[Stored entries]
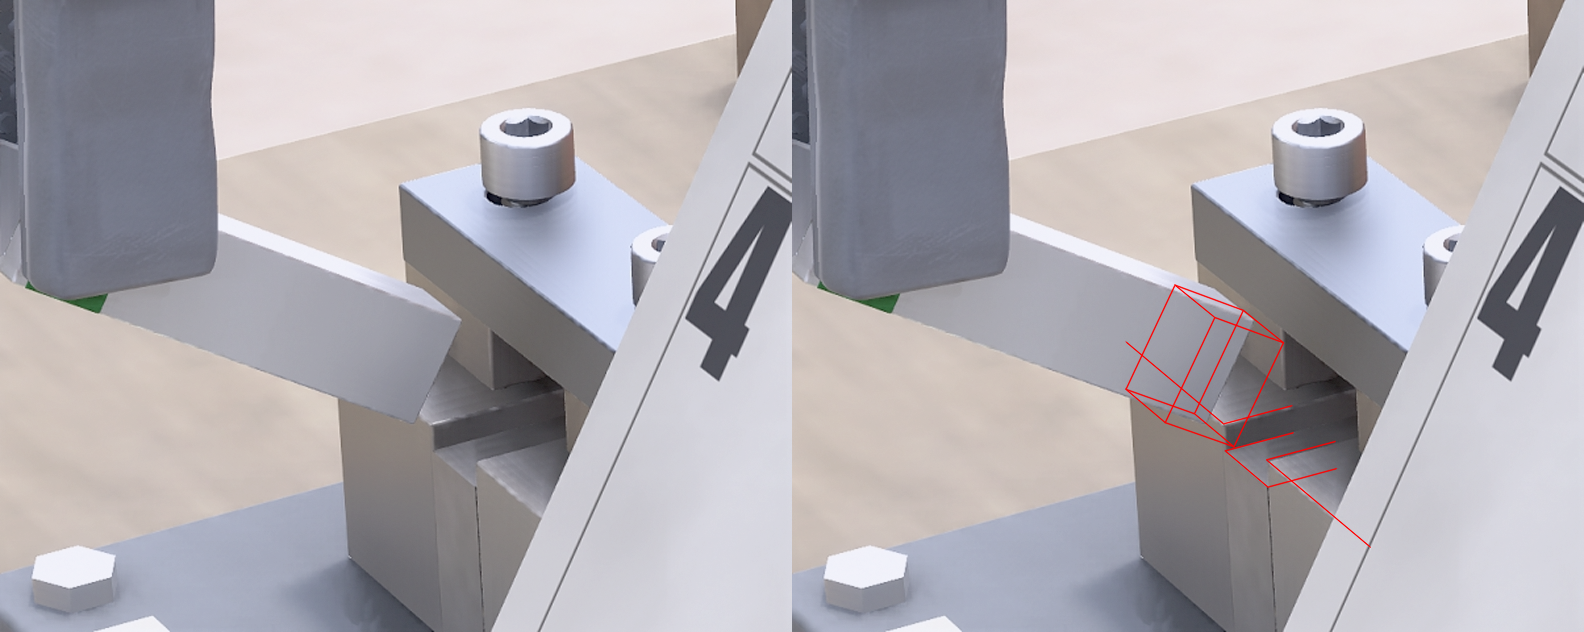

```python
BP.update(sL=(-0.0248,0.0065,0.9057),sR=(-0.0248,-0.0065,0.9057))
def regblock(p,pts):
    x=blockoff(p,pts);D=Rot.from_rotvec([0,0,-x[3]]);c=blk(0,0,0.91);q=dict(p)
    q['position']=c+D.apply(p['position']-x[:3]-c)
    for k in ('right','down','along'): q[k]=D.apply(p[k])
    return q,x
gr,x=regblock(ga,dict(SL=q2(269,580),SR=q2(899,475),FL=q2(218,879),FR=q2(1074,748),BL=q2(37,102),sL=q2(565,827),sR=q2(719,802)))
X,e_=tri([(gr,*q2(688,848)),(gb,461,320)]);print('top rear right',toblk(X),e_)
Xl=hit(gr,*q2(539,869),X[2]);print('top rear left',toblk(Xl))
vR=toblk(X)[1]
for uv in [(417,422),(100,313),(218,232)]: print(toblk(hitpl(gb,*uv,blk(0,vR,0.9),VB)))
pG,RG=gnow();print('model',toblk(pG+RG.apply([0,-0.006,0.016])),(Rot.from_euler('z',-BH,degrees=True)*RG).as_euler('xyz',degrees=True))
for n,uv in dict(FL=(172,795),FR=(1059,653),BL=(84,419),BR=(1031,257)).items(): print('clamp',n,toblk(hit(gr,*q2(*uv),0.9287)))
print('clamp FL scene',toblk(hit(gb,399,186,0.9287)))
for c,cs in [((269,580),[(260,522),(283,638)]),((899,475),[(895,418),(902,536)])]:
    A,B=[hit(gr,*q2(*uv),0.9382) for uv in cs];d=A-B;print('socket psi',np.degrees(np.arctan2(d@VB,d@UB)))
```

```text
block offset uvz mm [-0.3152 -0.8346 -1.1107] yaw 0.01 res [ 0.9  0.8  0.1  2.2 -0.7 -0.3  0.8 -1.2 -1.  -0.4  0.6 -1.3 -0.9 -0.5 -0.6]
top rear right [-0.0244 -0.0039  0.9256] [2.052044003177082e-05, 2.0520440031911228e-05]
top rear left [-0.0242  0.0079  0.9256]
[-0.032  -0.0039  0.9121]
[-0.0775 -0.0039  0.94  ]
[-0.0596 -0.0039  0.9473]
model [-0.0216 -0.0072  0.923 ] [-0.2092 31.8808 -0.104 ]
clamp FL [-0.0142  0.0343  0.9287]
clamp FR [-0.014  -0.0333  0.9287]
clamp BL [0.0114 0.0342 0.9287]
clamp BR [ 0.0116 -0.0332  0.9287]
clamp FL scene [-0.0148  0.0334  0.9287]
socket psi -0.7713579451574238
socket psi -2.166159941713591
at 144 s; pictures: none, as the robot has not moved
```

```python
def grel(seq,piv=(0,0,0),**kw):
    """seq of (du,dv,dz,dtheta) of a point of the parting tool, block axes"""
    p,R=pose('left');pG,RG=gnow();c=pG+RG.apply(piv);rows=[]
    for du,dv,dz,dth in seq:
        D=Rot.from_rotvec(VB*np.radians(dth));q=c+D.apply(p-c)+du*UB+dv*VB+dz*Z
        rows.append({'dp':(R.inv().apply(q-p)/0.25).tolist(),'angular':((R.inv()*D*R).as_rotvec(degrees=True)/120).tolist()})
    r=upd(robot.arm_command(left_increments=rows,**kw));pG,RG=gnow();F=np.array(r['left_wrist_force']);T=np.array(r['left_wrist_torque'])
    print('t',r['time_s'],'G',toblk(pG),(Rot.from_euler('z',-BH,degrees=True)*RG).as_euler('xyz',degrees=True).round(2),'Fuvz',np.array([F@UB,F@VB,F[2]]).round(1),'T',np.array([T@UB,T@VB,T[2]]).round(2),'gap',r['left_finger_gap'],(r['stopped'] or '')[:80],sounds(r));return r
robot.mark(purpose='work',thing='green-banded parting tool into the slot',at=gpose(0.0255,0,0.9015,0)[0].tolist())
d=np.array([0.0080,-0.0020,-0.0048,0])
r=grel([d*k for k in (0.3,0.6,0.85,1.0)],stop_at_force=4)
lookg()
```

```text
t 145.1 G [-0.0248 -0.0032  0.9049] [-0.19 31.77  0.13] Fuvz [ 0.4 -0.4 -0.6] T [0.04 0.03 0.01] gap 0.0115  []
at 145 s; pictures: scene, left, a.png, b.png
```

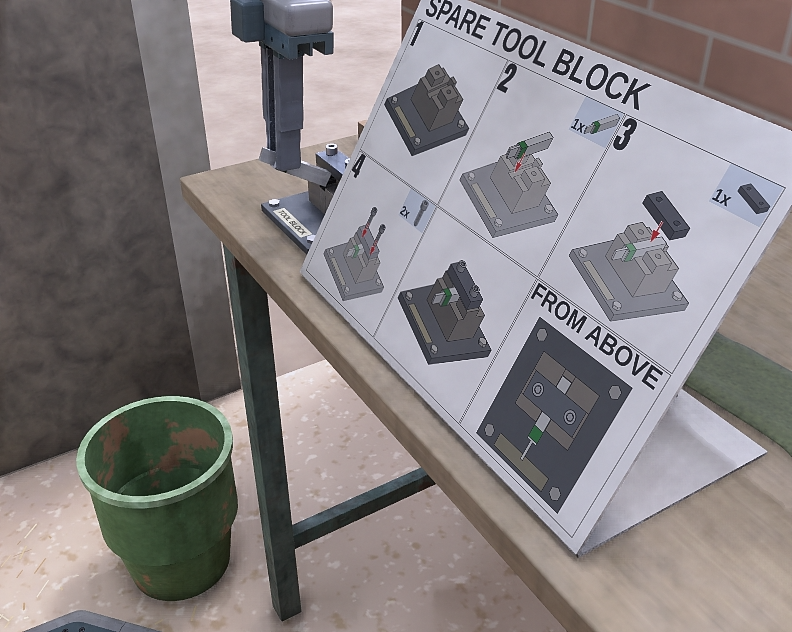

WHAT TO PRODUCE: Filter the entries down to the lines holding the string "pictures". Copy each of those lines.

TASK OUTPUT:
at 144 s; pictures: none, as the robot has not moved
at 145 s; pictures: scene, left, a.png, b.png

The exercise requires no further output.